Voilà le terme le plus connu et le plus technique à assimiler dans la recette des coques de macarons, c’est le fait de macaronner la préparation. C’est l’étape la plus cruciale pour réussir vos macarons. Une fois que tous les ingrédients de la recette sont incorporés, il faut travailler énergiquement la préparation à l’aide d’une maryse (ou d’une corne selon les goûts), afin d’assouplir la pâte. Elle doit devenir lisse et brillante au final.

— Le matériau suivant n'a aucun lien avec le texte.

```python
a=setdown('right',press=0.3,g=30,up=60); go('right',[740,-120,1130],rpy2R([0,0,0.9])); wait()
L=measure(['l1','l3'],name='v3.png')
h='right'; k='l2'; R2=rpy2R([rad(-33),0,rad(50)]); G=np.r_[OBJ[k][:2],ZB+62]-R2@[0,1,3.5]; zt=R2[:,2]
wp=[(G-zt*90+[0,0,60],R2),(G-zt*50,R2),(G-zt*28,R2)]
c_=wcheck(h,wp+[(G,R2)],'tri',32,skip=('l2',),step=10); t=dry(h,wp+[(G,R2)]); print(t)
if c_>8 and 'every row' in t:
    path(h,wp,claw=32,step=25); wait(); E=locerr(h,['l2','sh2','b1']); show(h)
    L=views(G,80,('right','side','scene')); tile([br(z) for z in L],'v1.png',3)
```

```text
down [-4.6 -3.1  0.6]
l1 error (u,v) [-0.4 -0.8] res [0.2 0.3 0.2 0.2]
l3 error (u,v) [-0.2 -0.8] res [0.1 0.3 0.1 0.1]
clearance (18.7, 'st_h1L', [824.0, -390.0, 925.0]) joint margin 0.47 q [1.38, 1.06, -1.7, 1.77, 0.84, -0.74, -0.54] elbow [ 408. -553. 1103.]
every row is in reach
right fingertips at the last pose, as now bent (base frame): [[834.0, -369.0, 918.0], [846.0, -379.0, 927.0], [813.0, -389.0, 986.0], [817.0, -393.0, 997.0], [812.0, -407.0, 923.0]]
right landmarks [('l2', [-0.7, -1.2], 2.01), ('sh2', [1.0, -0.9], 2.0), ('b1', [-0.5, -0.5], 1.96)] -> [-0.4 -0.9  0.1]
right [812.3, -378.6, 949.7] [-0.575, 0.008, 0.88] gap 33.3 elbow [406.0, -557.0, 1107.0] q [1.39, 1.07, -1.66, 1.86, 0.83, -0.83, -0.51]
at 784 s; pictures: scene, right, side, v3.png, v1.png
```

Pour ce faire, partez du centre au fond du bol avec votre maryse et remontez vers le haut en écrasant la préparation contre les parois du bol (du bas au centre en haut sur les côtés donc), tout en tournant le bol en même temps. Il faut éviter un maximum l’incorporation d’air, donc ne soulevez pas trop la préparation en mélangeant. Il s’agit du rendu visuel que l’on obtient en soulevant une préparation à l’aide d’un outil (une spatule, une maryse etc.). C’est ce rendu que l’on souhaite si on fait des macarons individuels.
Par contre, si vous souhaitez faire un macaron "géant" (que vous allez donc pocher en spirale pour avoir un grand diamètre), il vaut mieux s’arrêter avant d’obtenir le ruban qui s’obtient avec une préparation assez souple.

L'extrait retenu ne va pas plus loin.